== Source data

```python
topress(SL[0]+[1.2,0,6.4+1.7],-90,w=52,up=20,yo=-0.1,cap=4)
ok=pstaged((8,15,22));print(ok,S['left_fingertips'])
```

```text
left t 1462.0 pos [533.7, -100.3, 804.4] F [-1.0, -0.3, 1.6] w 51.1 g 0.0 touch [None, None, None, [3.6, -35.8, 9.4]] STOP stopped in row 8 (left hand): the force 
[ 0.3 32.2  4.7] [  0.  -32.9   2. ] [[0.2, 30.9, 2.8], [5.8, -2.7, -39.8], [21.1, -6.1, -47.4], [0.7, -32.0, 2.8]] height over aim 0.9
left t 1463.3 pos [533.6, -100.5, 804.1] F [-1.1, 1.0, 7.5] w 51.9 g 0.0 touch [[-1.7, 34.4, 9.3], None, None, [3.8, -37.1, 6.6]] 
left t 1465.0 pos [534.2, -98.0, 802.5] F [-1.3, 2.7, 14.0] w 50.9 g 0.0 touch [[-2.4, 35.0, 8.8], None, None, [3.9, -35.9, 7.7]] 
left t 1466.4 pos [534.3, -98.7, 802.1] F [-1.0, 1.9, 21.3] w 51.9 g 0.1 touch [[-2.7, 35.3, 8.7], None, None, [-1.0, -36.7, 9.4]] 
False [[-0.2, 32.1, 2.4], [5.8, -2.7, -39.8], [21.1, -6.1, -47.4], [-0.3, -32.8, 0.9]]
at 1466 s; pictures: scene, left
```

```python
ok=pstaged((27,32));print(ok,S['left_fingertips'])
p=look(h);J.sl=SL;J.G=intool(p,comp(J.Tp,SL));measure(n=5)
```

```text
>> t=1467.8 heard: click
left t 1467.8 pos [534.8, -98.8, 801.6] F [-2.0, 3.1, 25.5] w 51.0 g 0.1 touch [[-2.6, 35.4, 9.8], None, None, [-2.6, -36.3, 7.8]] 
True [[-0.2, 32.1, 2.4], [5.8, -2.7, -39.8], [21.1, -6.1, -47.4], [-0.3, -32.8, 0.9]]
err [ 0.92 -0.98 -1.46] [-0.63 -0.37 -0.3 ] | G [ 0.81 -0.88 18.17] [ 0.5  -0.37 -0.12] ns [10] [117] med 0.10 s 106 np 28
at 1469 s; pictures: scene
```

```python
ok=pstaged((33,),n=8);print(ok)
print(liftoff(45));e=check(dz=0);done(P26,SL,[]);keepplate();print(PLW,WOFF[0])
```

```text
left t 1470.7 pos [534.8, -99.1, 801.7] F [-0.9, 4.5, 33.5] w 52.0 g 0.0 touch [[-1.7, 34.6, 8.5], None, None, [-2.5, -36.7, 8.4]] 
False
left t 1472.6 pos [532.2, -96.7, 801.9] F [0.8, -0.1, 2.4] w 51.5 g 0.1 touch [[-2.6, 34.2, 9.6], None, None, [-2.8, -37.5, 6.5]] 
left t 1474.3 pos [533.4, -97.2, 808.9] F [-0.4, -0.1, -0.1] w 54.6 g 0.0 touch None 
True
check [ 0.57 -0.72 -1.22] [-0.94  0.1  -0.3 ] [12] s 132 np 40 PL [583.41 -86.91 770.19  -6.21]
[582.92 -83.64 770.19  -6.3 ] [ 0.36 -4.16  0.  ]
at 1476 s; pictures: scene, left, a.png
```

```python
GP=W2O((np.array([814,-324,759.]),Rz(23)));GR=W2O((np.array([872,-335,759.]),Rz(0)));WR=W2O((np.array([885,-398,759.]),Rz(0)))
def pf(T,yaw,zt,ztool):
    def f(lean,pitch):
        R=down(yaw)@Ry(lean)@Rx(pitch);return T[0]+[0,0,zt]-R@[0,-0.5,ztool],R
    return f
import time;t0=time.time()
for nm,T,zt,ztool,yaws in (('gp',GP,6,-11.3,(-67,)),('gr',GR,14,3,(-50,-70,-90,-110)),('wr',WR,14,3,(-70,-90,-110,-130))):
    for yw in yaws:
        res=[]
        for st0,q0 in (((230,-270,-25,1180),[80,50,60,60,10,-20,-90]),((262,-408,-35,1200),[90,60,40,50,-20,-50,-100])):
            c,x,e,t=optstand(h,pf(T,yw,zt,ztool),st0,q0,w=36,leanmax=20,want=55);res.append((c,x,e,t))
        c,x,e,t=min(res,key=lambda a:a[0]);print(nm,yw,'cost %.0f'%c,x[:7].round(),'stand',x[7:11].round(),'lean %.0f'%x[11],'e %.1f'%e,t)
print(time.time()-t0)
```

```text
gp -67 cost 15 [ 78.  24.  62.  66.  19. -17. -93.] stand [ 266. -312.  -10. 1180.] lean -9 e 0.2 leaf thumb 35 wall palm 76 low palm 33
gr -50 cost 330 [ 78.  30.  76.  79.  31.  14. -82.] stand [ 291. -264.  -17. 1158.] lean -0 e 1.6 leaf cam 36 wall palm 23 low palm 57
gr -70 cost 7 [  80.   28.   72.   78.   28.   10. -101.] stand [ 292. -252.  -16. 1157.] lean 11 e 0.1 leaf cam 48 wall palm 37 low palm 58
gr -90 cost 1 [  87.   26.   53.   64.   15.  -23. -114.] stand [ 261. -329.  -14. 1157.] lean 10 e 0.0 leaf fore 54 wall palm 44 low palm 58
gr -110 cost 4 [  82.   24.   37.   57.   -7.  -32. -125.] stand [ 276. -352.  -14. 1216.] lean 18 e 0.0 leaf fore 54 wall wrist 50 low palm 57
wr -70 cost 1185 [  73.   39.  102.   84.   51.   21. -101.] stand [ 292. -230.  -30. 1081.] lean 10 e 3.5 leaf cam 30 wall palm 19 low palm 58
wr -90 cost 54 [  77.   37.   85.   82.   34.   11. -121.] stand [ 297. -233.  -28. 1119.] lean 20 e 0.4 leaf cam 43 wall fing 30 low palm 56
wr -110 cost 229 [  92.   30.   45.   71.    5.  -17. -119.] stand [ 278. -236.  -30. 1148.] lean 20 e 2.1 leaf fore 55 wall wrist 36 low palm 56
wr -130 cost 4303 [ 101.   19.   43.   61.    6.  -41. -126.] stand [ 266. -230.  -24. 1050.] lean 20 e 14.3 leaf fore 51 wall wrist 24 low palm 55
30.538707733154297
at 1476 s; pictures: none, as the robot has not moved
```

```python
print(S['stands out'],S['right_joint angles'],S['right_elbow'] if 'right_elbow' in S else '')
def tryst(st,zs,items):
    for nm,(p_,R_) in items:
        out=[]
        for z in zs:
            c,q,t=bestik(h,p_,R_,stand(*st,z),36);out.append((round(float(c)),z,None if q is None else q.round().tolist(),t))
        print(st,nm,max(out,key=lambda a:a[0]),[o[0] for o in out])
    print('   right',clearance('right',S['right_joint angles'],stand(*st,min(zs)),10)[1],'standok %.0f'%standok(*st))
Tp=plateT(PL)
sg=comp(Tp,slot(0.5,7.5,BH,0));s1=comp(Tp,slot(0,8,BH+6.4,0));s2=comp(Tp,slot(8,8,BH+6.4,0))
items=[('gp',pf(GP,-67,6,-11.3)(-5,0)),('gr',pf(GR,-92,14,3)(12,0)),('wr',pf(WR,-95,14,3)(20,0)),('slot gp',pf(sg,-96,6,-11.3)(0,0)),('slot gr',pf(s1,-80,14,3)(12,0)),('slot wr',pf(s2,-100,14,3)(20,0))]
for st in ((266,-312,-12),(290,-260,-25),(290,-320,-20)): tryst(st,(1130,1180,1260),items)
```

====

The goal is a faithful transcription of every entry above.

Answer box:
```python
topress(SL[0]+[1.2,0,6.4+1.7],-90,w=52,up=20,yo=-0.1,cap=4)
ok=pstaged((8,15,22));print(ok,S['left_fingertips'])
```

```text
left t 1462.0 pos [533.7, -100.3, 804.4] F [-1.0, -0.3, 1.6] w 51.1 g 0.0 touch [None, None, None, [3.6, -35.8, 9.4]] STOP stopped in row 8 (left hand): the force 
[ 0.3 32.2  4.7] [  0.  -32.9   2. ] [[0.2, 30.9, 2.8], [5.8, -2.7, -39.8], [21.1, -6.1, -47.4], [0.7, -32.0, 2.8]] height over aim 0.9
left t 1463.3 pos [533.6, -100.5, 804.1] F [-1.1, 1.0, 7.5] w 51.9 g 0.0 touch [[-1.7, 34.4, 9.3], None, None, [3.8, -37.1, 6.6]] 
left t 1465.0 pos [534.2, -98.0, 802.5] F [-1.3, 2.7, 14.0] w 50.9 g 0.0 touch [[-2.4, 35.0, 8.8], None, None, [3.9, -35.9, 7.7]] 
left t 1466.4 pos [534.3, -98.7, 802.1] F [-1.0, 1.9, 21.3] w 51.9 g 0.1 touch [[-2.7, 35.3, 8.7], None, None, [-1.0, -36.7, 9.4]] 
False [[-0.2, 32.1, 2.4], [5.8, -2.7, -39.8], [21.1, -6.1, -47.4], [-0.3, -32.8, 0.9]]
at 1466 s; pictures: scene, left
```

```python
ok=pstaged((27,32));print(ok,S['left_fingertips'])
p=look(h);J.sl=SL;J.G=intool(p,comp(J.Tp,SL));measure(n=5)
```

```text
>> t=1467.8 heard: click
left t 1467.8 pos [534.8, -98.8, 801.6] F [-2.0, 3.1, 25.5] w 51.0 g 0.1 touch [[-2.6, 35.4, 9.8], None, None, [-2.6, -36.3, 7.8]] 
True [[-0.2, 32.1, 2.4], [5.8, -2.7, -39.8], [21.1, -6.1, -47.4], [-0.3, -32.8, 0.9]]
err [ 0.92 -0.98 -1.46] [-0.63 -0.37 -0.3 ] | G [ 0.81 -0.88 18.17] [ 0.5  -0.37 -0.12] ns [10] [117] med 0.10 s 106 np 28
at 1469 s; pictures: scene
```

```python
ok=pstaged((33,),n=8);print(ok)
print(liftoff(45));e=check(dz=0);done(P26,SL,[]);keepplate();print(PLW,WOFF[0])
```

```text
left t 1470.7 pos [534.8, -99.1, 801.7] F [-0.9, 4.5, 33.5] w 52.0 g 0.0 touch [[-1.7, 34.6, 8.5], None, None, [-2.5, -36.7, 8.4]] 
False
left t 1472.6 pos [532.2, -96.7, 801.9] F [0.8, -0.1, 2.4] w 51.5 g 0.1 touch [[-2.6, 34.2, 9.6], None, None, [-2.8, -37.5, 6.5]] 
left t 1474.3 pos [533.4, -97.2, 808.9] F [-0.4, -0.1, -0.1] w 54.6 g 0.0 touch None 
True
check [ 0.57 -0.72 -1.22] [-0.94  0.1  -0.3 ] [12] s 132 np 40 PL [583.41 -86.91 770.19  -6.21]
[582.92 -83.64 770.19  -6.3 ] [ 0.36 -4.16  0.  ]
at 1476 s; pictures: scene, left, a.png
```

```python
GP=W2O((np.array([814,-324,759.]),Rz(23)));GR=W2O((np.array([872,-335,759.]),Rz(0)));WR=W2O((np.array([885,-398,759.]),Rz(0)))
def pf(T,yaw,zt,ztool):
    def f(lean,pitch):
        R=down(yaw)@Ry(lean)@Rx(pitch);return T[0]+[0,0,zt]-R@[0,-0.5,ztool],R
    return f
import time;t0=time.time()
for nm,T,zt,ztool,yaws in (('gp',GP,6,-11.3,(-67,)),('gr',GR,14,3,(-50,-70,-90,-110)),('wr',WR,14,3,(-70,-90,-110,-130))):
    for yw in yaws:
        res=[]
        for st0,q0 in (((230,-270,-25,1180),[80,50,60,60,10,-20,-90]),((262,-408,-35,1200),[90,60,40,50,-20,-50,-100])):
            c,x,e,t=optstand(h,pf(T,yw,zt,ztool),st0,q0,w=36,leanmax=20,want=55);res.append((c,x,e,t))
        c,x,e,t=min(res,key=lambda a:a[0]);print(nm,yw,'cost %.0f'%c,x[:7].round(),'stand',x[7:11].round(),'lean %.0f'%x[11],'e %.1f'%e,t)
print(time.time()-t0)
```

```text
gp -67 cost 15 [ 78.  24.  62.  66.  19. -17. -93.] stand [ 266. -312.  -10. 1180.] lean -9 e 0.2 leaf thumb 35 wall palm 76 low palm 33
gr -50 cost 330 [ 78.  30.  76.  79.  31.  14. -82.] stand [ 291. -264.  -17. 1158.] lean -0 e 1.6 leaf cam 36 wall palm 23 low palm 57
gr -70 cost 7 [  80.   28.   72.   78.   28.   10. -101.] stand [ 292. -252.  -16. 1157.] lean 11 e 0.1 leaf cam 48 wall palm 37 low palm 58
gr -90 cost 1 [  87.   26.   53.   64.   15.  -23. -114.] stand [ 261. -329.  -14. 1157.] lean 10 e 0.0 leaf fore 54 wall palm 44 low palm 58
gr -110 cost 4 [  82.   24.   37.   57.   -7.  -32. -125.] stand [ 276. -352.  -14. 1216.] lean 18 e 0.0 leaf fore 54 wall wrist 50 low palm 57
wr -70 cost 1185 [  73.   39.  102.   84.   51.   21. -101.] stand [ 292. -230.  -30. 1081.] lean 10 e 3.5 leaf cam 30 wall palm 19 low palm 58
wr -90 cost 54 [  77.   37.   85.   82.   34.   11. -121.] stand [ 297. -233.  -28. 1119.] lean 20 e 0.4 leaf cam 43 wall fing 30 low palm 56
wr -110 cost 229 [  92.   30.   45.   71.    5.  -17. -119.] stand [ 278. -236.  -30. 1148.] lean 20 e 2.1 leaf fore 55 wall wrist 36 low palm 56
wr -130 cost 4303 [ 101.   19.   43.   61.    6.  -41. -126.] stand [ 266. -230.  -24. 1050.] lean 20 e 14.3 leaf fore 51 wall wrist 24 low palm 55
30.538707733154297
at 1476 s; pictures: none, as the robot has not moved
```

```python
print(S['stands out'],S['right_joint angles'],S['right_elbow'] if 'right_elbow' in S else '')
def tryst(st,zs,items):
    for nm,(p_,R_) in items:
        out=[]
        for z in zs:
            c,q,t=bestik(h,p_,R_,stand(*st,z),36);out.append((round(float(c)),z,None if q is None else q.round().tolist(),t))
        print(st,nm,max(out,key=lambda a:a[0]),[o[0] for o in out])
    print('   right',clearance('right',S['right_joint angles'],stand(*st,min(zs)),10)[1],'standok %.0f'%standok(*st))
Tp=plateT(PL)
sg=comp(Tp,slot(0.5,7.5,BH,0));s1=comp(Tp,slot(0,8,BH+6.4,0));s2=comp(Tp,slot(8,8,BH+6.4,0))
items=[('gp',pf(GP,-67,6,-11.3)(-5,0)),('gr',pf(GR,-92,14,3)(12,0)),('wr',pf(WR,-95,14,3)(20,0)),('slot gp',pf(sg,-96,6,-11.3)(0,0)),('slot gr',pf(s1,-80,14,3)(12,0)),('slot wr',pf(s2,-100,14,3)(20,0))]
for st in ((266,-312,-12),(290,-260,-25),(290,-320,-20)): tryst(st,(1130,1180,1260),items)
```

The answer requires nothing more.